High-level diterpene production by transient expression in Nicotiana benthamiana

Abstract

Background: Characterization of plant terpene synthases is typically done by production of recombinant enzymes in Escherichia coli. This is often difficult due to solubility and codon usage issues. Furthermore, plant terpene synthases which are targeted to the plastids, such as diterpene synthases, have to be shortened in a more or less empirical approach to improve expression. We report here an optimized Agrobacterium-mediated transient expression assay in Nicotiana benthamiana for plant diterpene synthase expression and product analysis.

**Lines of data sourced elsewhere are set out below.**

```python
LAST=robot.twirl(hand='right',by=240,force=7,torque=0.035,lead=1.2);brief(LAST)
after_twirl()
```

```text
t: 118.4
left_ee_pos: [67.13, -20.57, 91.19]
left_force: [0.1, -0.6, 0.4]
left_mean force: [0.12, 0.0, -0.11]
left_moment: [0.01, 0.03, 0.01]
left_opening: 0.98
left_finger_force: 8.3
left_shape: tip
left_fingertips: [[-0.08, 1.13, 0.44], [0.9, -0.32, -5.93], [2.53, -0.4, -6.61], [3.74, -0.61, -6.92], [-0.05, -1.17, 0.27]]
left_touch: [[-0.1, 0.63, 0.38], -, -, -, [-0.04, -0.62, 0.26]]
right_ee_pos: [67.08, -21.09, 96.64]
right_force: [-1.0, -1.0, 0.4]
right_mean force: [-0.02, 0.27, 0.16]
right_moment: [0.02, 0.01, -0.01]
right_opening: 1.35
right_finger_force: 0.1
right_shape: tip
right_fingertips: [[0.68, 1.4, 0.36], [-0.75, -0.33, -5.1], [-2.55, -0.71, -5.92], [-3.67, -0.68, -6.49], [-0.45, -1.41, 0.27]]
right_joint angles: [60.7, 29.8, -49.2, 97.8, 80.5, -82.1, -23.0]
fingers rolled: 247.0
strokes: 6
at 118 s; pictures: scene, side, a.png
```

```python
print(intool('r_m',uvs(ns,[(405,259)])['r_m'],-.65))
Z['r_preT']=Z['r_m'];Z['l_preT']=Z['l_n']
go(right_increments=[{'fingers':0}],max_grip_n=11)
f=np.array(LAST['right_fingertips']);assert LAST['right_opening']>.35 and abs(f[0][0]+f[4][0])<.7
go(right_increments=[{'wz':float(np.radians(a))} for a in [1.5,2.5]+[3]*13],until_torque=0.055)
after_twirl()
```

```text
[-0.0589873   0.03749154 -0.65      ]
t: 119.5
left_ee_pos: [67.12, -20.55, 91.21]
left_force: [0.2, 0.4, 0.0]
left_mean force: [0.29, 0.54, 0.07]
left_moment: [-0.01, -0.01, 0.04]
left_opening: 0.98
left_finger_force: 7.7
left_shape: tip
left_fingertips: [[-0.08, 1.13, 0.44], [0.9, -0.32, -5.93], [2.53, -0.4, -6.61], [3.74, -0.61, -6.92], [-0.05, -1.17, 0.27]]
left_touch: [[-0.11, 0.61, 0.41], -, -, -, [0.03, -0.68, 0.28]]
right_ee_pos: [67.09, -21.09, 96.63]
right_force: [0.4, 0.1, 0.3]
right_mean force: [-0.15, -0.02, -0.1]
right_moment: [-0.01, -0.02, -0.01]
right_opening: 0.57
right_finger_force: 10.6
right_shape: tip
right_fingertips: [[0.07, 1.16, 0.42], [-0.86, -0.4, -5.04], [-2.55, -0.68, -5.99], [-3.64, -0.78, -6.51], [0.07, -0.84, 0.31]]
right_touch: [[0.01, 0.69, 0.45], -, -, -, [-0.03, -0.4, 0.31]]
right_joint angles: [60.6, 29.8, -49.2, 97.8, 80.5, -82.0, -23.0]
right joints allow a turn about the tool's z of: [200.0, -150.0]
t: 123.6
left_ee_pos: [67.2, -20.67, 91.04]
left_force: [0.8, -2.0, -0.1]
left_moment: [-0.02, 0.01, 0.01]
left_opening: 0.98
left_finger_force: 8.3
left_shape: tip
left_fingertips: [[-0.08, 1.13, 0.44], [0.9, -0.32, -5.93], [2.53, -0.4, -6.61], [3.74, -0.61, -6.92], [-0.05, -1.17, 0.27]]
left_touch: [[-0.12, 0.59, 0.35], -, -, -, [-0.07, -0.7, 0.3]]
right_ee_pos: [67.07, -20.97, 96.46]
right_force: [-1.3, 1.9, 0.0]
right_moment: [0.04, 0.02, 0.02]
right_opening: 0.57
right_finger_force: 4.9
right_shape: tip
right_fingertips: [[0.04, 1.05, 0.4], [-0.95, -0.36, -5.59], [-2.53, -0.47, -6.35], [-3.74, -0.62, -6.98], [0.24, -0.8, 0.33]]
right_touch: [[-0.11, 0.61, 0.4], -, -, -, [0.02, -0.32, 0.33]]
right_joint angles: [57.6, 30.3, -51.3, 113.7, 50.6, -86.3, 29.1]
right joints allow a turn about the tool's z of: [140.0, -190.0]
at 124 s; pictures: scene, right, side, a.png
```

Results: Agrobacterium-mediated transient expression of plant diterpene synthases in N. benthamiana led to the accumulation of diterpenes within 3 days of infiltration and with a maximum at 5 days. Over 50% of the products were exported onto the leaf surface, thus considerably facilitating the analysis by reducing the complexity of the extracts. The robustness of the method was tested by expressing three different plant enzymes, cembratrien-ol synthase from Nicotiana sylvestris, casbene synthase from Ricinus communis and levopimaradiene synthase from Gingko biloba. Furthermore, co-expression of a 1-deoxy-D-xylulose-5-phosphate synthase from tomato and a geranylgeranyl diphosphate synthase from tobacco led to a 3.5-fold increase in the amount of cembratrien-ol produced, with maximum yields reaching 2500 ng/cm2.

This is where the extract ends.